Namah Chawla

Mivi’s take on its satirical ‘make in India’ campaign that targets its Made in China rivals

‘It was never our intent to take a dig at a particular brand’, says co-founder and CMO Midhula Devabhaktuni.

In its recent digital campaign, consumer electronics brand Mivi seems to be comparing itself to one of its main rivals. The earwear and wearables brand took the contrasting ‘Made in India’ and ‘Assembled in India’ propositions to mock its rival. 

The satirical campaign has generated close to two million views on Instagram and over nine million views on YouTube. 

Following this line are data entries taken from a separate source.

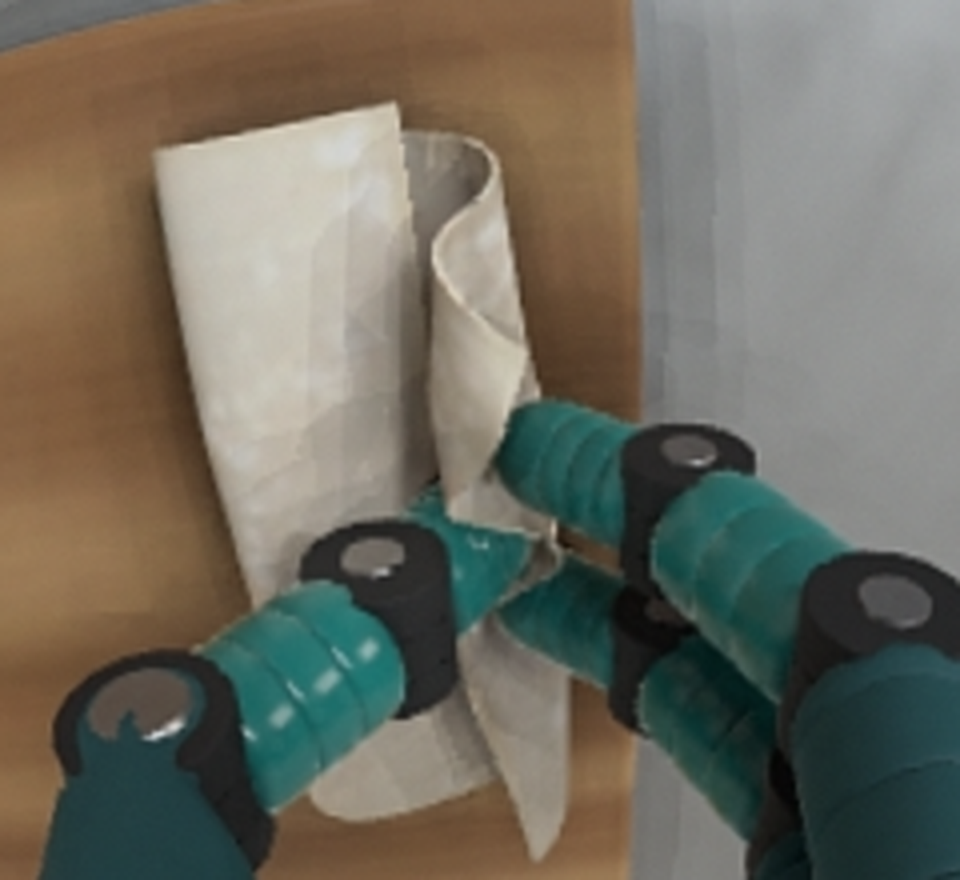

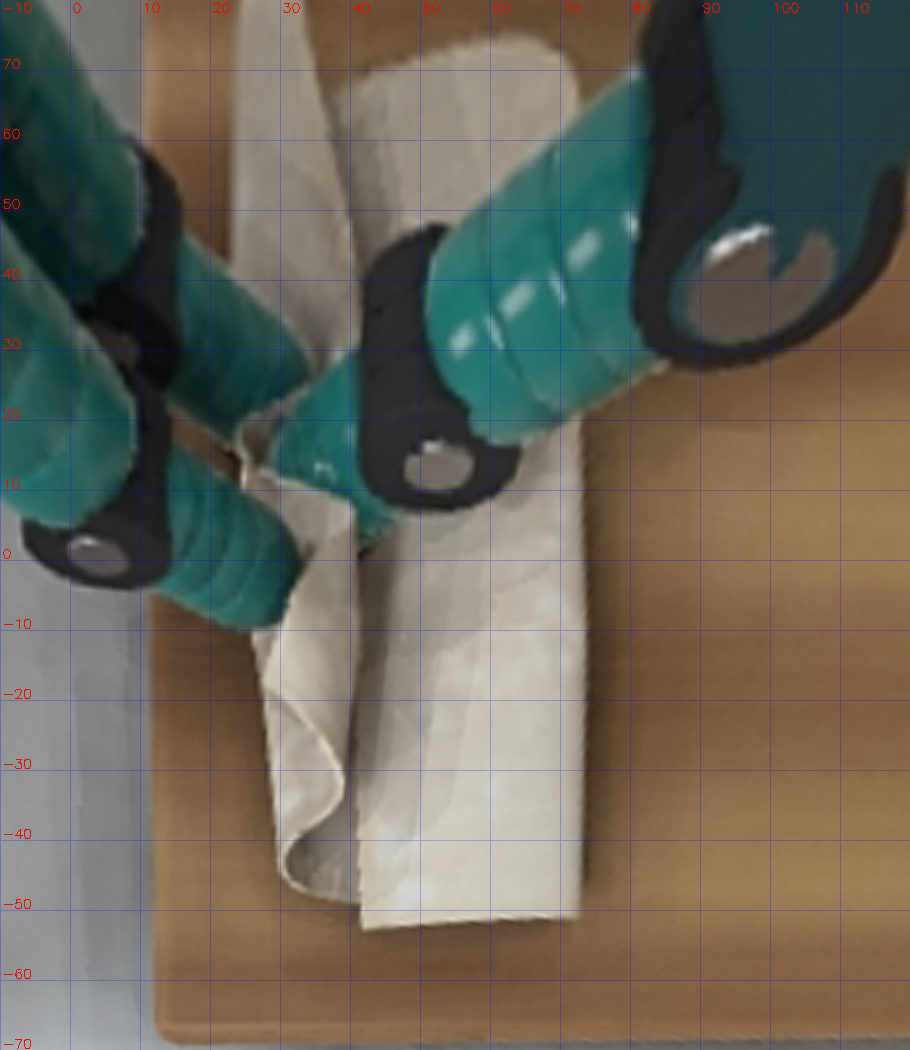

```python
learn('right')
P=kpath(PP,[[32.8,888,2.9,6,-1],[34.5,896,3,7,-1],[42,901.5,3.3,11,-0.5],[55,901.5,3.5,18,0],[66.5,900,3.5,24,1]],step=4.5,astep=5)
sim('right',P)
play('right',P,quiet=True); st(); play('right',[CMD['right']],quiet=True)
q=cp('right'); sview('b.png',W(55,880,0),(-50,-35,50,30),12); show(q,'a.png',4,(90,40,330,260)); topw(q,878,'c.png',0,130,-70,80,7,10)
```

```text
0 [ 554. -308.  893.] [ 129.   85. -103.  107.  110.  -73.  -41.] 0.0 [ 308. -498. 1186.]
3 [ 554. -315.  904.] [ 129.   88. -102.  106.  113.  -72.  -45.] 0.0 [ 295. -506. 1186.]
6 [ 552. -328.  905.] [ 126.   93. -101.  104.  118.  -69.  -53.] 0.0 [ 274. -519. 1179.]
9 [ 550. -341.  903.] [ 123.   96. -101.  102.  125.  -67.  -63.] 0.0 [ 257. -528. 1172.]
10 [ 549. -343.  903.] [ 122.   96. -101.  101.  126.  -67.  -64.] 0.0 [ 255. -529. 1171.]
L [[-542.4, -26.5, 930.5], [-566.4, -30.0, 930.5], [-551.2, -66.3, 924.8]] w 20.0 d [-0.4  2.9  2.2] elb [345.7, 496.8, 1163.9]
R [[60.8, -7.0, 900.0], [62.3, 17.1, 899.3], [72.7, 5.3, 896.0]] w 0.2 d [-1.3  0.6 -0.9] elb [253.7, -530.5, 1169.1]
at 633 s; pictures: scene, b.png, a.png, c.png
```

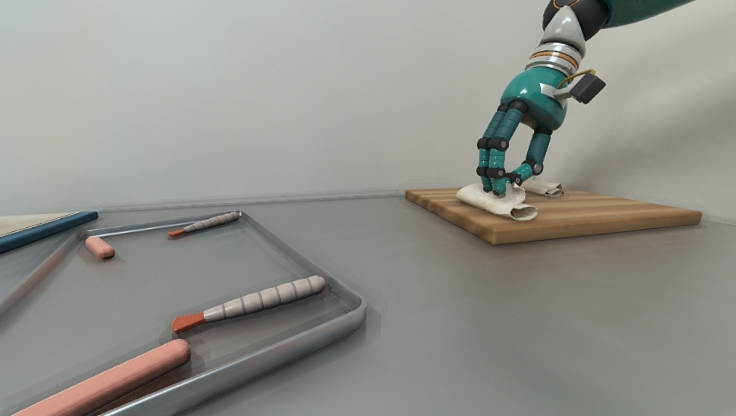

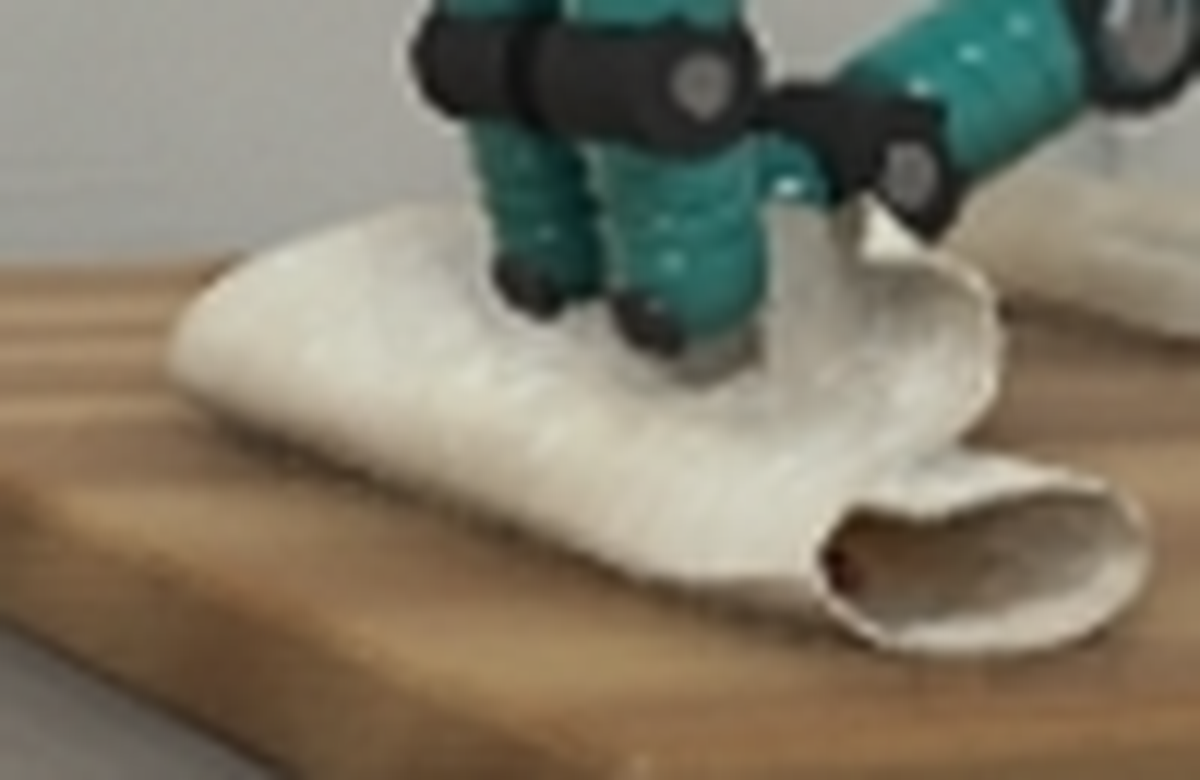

Mivi has on-boarded social media influencers, Saksham Shukla and Chetan Goel, to portray two contrasting characters representing ‘Made in India’ and ‘Assembled in India’ respectively. The series aims to emphasise on the superiority of products manufactured in India that also meet global standards.

Clearing the air around the brand’s recent campaign, Mivi’s co-founder and CMO Midhula Devabhaktuni mentions, “It was never our intent to take a dig at a particular brand. Our ads talk about ‘Made in China’ versus ‘Made in India’. We want the customer to be able to tell the difference between ‘Made in India’ and ‘Assembled in India’ products, and that is what we’re communicating through our campaign.”

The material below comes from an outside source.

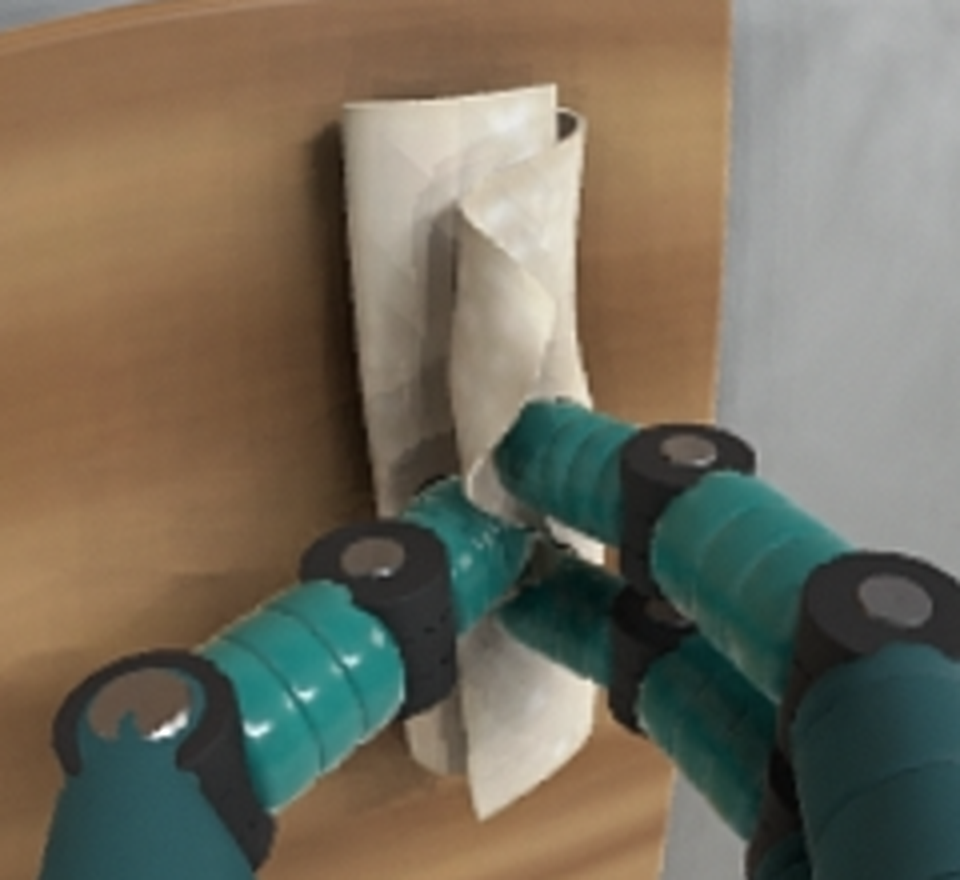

Lately, 'make in India' has become extremely crucial for this category. Brands like boAt and Boult have also made claims around the same lines. Another player in the category, Fire-Boltt also calls itself a 'homegrown' wearable and audio brand.

After 20 Indian soldiers were martyred in the Galwan valley in 2020, the country has been harbouring an anti-China sentiment and as a result boycotting Chinese goods. The coronavirus pandemic which began in Wuhan, China in December 2019 had also aggravated it. Since then several consumer electronic brands have been strongly claiming Indian origin to save themselves from this wrath. 

However, Devabhaktuni adds that ‘Made in India’ didn’t suddenly become important for Mivi. Since the brand’s inception, its focus has been to manufacture all its products in India. 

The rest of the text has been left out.